The Pod Generation est un échec retentissant en matière de dystopie. Au mépris de quelques idées intrigantes et des performances dignes, il échoue dans sa tentative de les traduire en une expérience satisfaisante. Les thèmes sous-jacents sont effleurés, l’intrigue est embrouillée, et la satire demeure en surface.

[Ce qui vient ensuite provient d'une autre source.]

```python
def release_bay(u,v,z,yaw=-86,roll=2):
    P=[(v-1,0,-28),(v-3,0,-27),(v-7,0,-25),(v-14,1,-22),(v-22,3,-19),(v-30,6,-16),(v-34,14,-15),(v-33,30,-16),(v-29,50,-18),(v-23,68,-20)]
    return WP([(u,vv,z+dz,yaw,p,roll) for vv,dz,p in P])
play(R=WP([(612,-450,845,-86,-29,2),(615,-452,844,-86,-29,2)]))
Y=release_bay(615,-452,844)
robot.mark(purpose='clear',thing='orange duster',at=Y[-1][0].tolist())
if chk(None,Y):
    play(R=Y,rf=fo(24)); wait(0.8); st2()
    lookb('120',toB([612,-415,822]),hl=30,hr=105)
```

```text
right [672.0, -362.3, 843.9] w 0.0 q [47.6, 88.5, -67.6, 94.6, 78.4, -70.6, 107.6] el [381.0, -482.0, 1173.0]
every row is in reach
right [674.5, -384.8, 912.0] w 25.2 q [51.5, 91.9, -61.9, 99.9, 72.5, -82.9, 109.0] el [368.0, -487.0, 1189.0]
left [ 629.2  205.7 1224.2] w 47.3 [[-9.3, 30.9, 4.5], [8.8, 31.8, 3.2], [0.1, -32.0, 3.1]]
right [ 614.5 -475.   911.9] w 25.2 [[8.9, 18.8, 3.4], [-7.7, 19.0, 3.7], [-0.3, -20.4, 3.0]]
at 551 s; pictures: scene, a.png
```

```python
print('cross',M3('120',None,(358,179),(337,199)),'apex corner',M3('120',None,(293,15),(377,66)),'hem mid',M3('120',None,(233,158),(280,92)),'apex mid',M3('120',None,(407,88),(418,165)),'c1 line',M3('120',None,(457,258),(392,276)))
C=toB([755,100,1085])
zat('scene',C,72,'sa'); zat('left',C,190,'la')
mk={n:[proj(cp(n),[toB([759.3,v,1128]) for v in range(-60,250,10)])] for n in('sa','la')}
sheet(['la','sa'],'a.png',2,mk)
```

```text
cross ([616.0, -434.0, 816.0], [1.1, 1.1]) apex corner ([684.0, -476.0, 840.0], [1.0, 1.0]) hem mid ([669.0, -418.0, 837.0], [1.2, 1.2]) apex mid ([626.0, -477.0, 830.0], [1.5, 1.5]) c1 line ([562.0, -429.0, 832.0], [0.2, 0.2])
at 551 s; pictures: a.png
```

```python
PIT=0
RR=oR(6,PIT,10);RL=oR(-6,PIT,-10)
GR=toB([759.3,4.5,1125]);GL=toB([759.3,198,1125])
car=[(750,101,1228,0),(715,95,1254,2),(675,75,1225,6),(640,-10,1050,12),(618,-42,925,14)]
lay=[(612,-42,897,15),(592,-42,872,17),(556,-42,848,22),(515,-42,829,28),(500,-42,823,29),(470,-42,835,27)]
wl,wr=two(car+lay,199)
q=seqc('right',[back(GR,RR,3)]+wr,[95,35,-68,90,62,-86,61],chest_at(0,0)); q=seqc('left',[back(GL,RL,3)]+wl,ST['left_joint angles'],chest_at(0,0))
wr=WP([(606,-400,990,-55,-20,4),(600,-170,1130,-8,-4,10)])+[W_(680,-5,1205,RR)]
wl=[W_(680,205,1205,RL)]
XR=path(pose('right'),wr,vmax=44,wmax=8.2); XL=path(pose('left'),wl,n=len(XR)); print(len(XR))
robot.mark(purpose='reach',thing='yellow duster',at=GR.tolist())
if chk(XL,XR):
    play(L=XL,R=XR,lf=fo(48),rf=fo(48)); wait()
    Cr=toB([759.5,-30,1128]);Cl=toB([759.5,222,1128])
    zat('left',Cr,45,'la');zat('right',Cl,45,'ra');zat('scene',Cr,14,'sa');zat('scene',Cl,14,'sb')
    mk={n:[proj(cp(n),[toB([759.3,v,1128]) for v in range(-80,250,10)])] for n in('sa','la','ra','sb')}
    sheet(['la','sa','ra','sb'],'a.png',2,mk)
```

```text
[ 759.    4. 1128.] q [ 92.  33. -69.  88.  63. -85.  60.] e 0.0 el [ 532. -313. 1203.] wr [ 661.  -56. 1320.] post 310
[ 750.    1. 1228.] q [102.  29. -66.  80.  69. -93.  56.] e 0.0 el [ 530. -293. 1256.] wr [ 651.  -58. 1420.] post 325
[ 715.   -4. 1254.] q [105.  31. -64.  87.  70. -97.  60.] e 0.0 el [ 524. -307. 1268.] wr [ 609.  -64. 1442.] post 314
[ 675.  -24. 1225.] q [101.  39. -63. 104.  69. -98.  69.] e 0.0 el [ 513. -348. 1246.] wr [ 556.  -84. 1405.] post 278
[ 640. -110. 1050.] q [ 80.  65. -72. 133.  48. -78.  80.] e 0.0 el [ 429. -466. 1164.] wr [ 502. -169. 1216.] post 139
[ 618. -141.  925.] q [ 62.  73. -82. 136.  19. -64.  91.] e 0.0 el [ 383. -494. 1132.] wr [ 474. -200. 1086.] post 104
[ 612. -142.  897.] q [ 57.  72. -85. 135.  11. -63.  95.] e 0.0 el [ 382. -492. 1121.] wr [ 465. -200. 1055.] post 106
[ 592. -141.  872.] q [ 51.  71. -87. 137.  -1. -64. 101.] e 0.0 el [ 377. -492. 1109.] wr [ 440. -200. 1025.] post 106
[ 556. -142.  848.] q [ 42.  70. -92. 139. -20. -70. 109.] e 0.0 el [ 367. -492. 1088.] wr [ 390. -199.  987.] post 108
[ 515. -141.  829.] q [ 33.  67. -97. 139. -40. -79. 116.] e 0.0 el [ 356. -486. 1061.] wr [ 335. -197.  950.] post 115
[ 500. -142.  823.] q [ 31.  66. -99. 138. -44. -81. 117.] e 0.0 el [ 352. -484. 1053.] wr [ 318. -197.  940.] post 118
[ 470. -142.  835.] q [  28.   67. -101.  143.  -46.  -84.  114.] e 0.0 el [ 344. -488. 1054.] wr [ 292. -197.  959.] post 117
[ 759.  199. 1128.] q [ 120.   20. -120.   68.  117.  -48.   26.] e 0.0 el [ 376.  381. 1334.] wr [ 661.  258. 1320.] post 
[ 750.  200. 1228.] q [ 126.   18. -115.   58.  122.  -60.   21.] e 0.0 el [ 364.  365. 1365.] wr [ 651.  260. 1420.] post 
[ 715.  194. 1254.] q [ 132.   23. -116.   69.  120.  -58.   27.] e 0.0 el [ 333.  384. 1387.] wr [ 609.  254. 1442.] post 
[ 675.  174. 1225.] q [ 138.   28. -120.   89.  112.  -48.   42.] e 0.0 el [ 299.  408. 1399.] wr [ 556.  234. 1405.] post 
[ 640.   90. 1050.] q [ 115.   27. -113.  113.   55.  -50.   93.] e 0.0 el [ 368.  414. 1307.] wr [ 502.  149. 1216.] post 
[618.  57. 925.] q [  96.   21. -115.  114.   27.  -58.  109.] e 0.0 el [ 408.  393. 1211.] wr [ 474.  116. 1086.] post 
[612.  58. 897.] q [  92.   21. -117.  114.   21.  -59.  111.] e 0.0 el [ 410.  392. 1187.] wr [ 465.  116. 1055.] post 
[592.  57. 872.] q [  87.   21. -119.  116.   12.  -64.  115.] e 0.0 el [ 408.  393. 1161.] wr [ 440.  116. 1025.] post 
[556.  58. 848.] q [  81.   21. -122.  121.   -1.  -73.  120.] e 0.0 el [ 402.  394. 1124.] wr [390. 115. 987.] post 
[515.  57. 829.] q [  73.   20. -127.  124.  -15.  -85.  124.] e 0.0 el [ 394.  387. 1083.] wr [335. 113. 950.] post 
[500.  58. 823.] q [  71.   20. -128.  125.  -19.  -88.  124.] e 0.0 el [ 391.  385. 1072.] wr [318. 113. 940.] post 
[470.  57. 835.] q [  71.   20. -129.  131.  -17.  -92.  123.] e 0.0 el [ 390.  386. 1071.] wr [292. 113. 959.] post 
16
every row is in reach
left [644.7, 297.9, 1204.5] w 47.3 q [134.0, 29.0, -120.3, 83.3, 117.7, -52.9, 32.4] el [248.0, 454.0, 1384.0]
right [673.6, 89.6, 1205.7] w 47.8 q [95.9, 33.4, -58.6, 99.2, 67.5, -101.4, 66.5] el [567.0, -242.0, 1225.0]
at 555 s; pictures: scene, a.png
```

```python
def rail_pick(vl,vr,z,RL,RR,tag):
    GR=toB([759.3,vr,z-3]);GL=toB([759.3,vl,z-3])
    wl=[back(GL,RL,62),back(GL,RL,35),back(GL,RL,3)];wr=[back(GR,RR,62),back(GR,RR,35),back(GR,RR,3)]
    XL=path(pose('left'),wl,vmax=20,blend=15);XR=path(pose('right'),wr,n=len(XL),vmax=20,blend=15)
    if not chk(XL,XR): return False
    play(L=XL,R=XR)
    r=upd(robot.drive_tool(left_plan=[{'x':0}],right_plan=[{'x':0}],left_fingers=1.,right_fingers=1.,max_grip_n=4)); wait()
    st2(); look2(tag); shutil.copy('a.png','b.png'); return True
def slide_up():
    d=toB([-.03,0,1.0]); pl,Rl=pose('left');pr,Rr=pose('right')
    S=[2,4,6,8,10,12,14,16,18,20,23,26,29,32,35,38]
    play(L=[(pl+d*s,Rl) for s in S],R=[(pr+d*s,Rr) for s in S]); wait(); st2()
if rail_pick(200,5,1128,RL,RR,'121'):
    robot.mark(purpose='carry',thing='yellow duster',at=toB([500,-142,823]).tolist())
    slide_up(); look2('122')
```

Une opportunité précieuse d’explorer la relation complexe entre l’humanité et la technologie s’est dissipée, en résulte une longue sieste régénérante dans ce doux cocon qu’est la salle de cinéma.

 The Pod Generation de Sophie Barthes, 1h51, avec Emilia Clarke, Chiwetel Ejiofor, Rosalie Craig – Au cinéma le 25 octobre 2023.

5/10
Note de l'équipe
  • Louan Nivesse
    3/10 Simple comme nul
    On dit souvent qu'on ne fait pas d'omelette sans casser des œufs, The Pod Generation m'en a cassé deux - ce n'était pas très agréable.
  • JACK
    6/10 Satisfaisant
    Les sourcils supra-expressifs d'Emilia Clarke apportent un peu de chaleur au monde morne de The Pod Generation, comédie d'anticipation dans laquelle Sophie Barthes grossit le rejet de la nature par le genre humain. Réalisation soignée et comédiens convaincants.